We read with interest Palmor and Fiester’s recent article arguing for a blanket ban on reporting incidental findings of nonparentage (IFNP) when conducting pediatric genetic testing.1 The decision whether to disclose IFNP creates disruptions in clinical care, they argue, because it “undermines consistency, transparency, and uniformity across the institution or practice” (p. 184) and places the “moral burden” of these decisions on health care providers, where they do not belong (p. 187).
This argument is reminiscent of the 2013 recommendations by the American College of Medical Genetics (ACMG), which recommended uniformly returning 57 actionable genetic findings from whole genome and whole exome sequencing (WGS/WES). The recommendations (since revised) noted that parents had the option to refuse WGS/WES if they were not interested in receiving information about these 57 conditions.2 Like Palmor and Fiester, the ACMG argued for institutional consistency in the selection of its predetermined panel because it was too burdensome for physicians to decide which results to return.
One common thread for these arguments is that allowing for autonomous decision-making places too much of a burden on physicians, institutions, and parents. The ACMG argued that “to respect preferences in the same manner as with targeted testing . . . the patient . . . would have to undergo an extensive, and possibly overwhelming, amount of genetic counseling.”3 Palmor and Fiester, in contrast, argue that parents should not be expected to make decisions about IFNP when seeking a diagnosis, saying, “The clinician’s and parents’ focus in that instance should remain on the clinical condition, not on the separate, life-altering finding of nonpaternity or nonmaternity.”1 This approach does not constitute paternalism, they say, because the clinician has not asked for the parents’ view on returning results and therefore is not consciously overriding them.

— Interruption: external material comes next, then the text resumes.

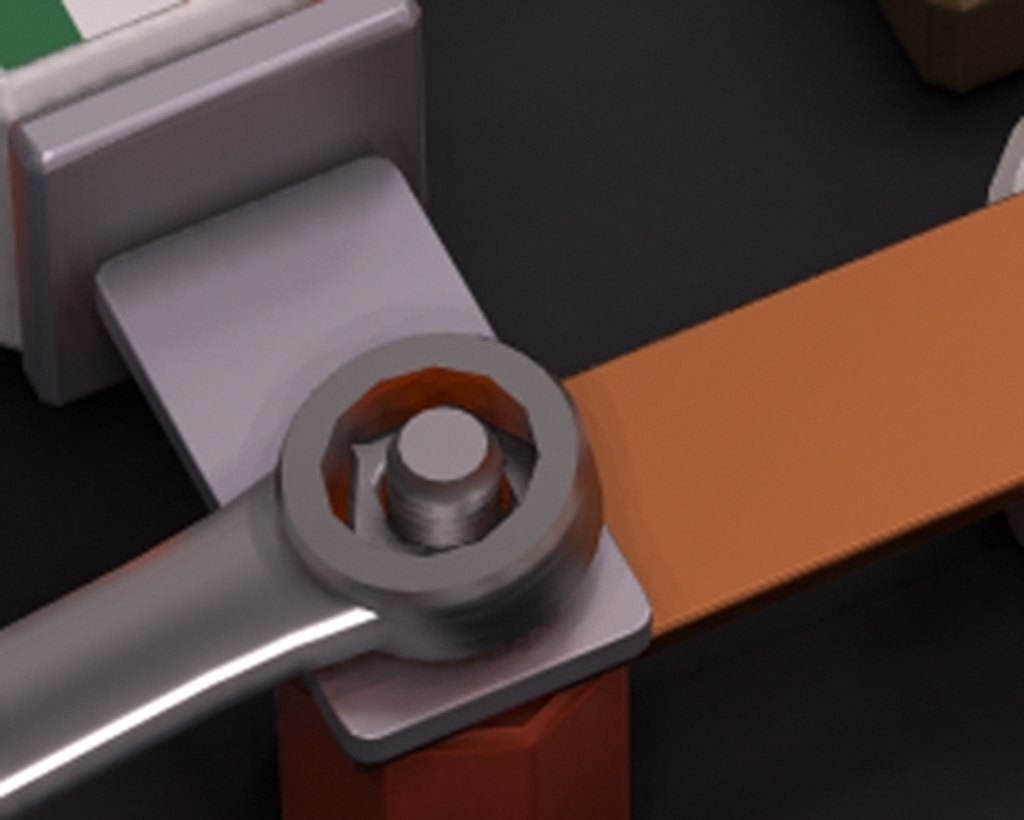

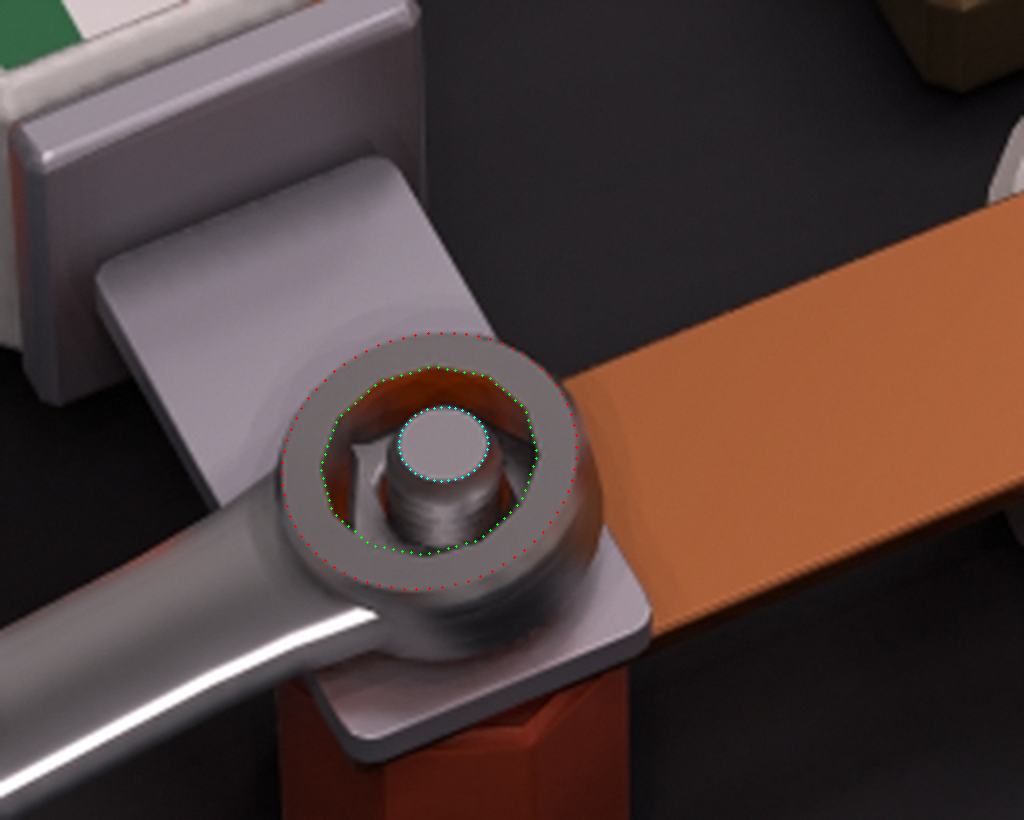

We find these arguments troubling. To deny someone the opportunity to express a preference then deny that it is paternalistic to ignore that preference, is moral sophistry. Furthermore, to presume to tell parents where their time and energy should be focused while shepherding their child’s genetic testing is simply condescending. It is true that patient autonomy is hard. It is hard for patients, who often feel overwhelmed. It is hard for providers, who may feel a commendable desire to ease patients’ emotional burden. It is hard for health care systems, which must devote additional resources to the consequences of patient choices. However, none of these difficulties make it ethically acceptable to prioritize assumed beneficence over autonomy.

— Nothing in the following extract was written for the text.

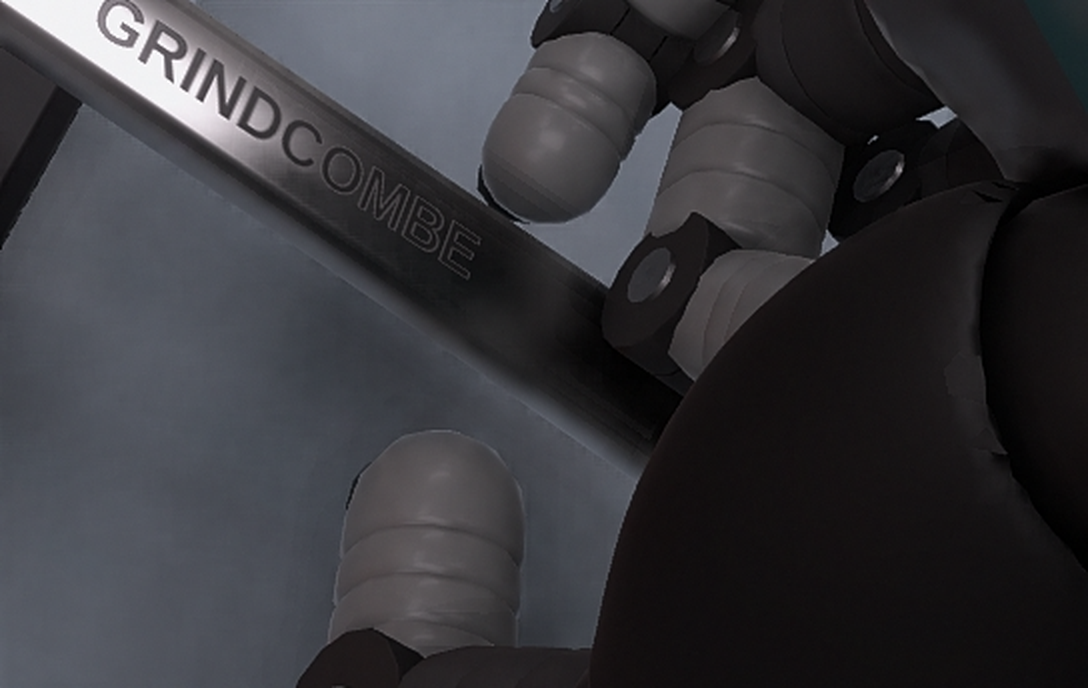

We share Palmor and Fiester’s conviction that many parents, perhaps most, do not want this information. However, most parents are not all parents, and clinicians have a responsibility to give individuals the opportunity to choose whether they would like to know about IFNP or any other category of finding. How, and to what extent, any additional costs are passed along to payors is a worthwhile subject for debate, but these concerns do not justify abandoning patient autonomy in the name of efficiency and false beneficence.